Оливия уставилась на носки своих белых туфель. Она сидела совершенно неподвижно. Гарри наблюдал за ней, но она притворялась, будто не замечает. Наконец он сказал:

— Что с вами, Оливия? — он говорил очень мягко. — Почему вам так хочется ехать?

— Нас ждут. — Услышав со стороны, как нелепо это звучит, она еще больше рассердилась на Гарри. — Вы же не думаете, что мне нравится сидеть здесь день за днем, глядеть на стены и ждать, пока Дуглас вернется с работы? Теперь я вижу, что так и с ума можно сойти… Как миссис Сондерс. Сидеть дома и представлять себе бог знает что.
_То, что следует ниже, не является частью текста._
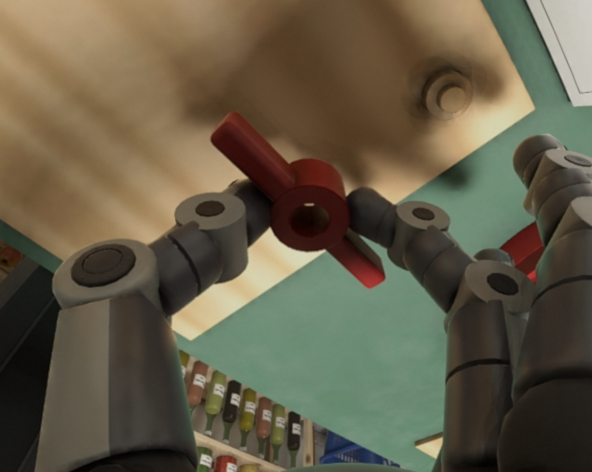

Я не хочу превратиться в миссис Сондерс. Но если буду сидеть дома одна, то именно это и случится.

— Поэтому вам нравится ездить во дворец?

— Дуглас знает, что я езжу во дворец. Он знает и о том, что доктор Сондерс там был — он сам с ним говорил, — и что я вас навещаю.

— Вот именно, меня.

Эта фраза повисла в воздухе и не исчезла даже после того, как Оливия ответила:

— Вы просто ревнуете, Гарри, вот в чем дело. Ну конечно! — она рассмеялась. — Вы хотите быть единственным, я имею в виду — во дворце, единственным гостем. — Последние слова она проговорила быстро, но недостаточно быстро. Покраснев, она поняла, что запуталась.

— Ну что ж, — сказал Гарри. — Поедем.

Он поднялся и двинулся к двери, надевая тропический шлем. Теперь уже ей захотелось повременить с выходом — из гордости или из желания доказать свою невиновность. На мгновение она заколебалась, но в конце концов обнаружила, что и того и другого у нее недостаточно. Она быстро последовала за Гарри к автомобилю.

Путешествие было неприятным, и не только из-за жары и пыли. Они едва разговаривали, словно сердились друг на друга. Хотя Оливия вовсе не сердилась на Гарри и раз или два пыталась заговорить с ним, но с таким же успехом могла бы этого не делать. Она не в силах была произнести вслух то, что так ее тревожило, из страха сказать больше, чем собиралась, или — что Гарри поймет ее неправильно.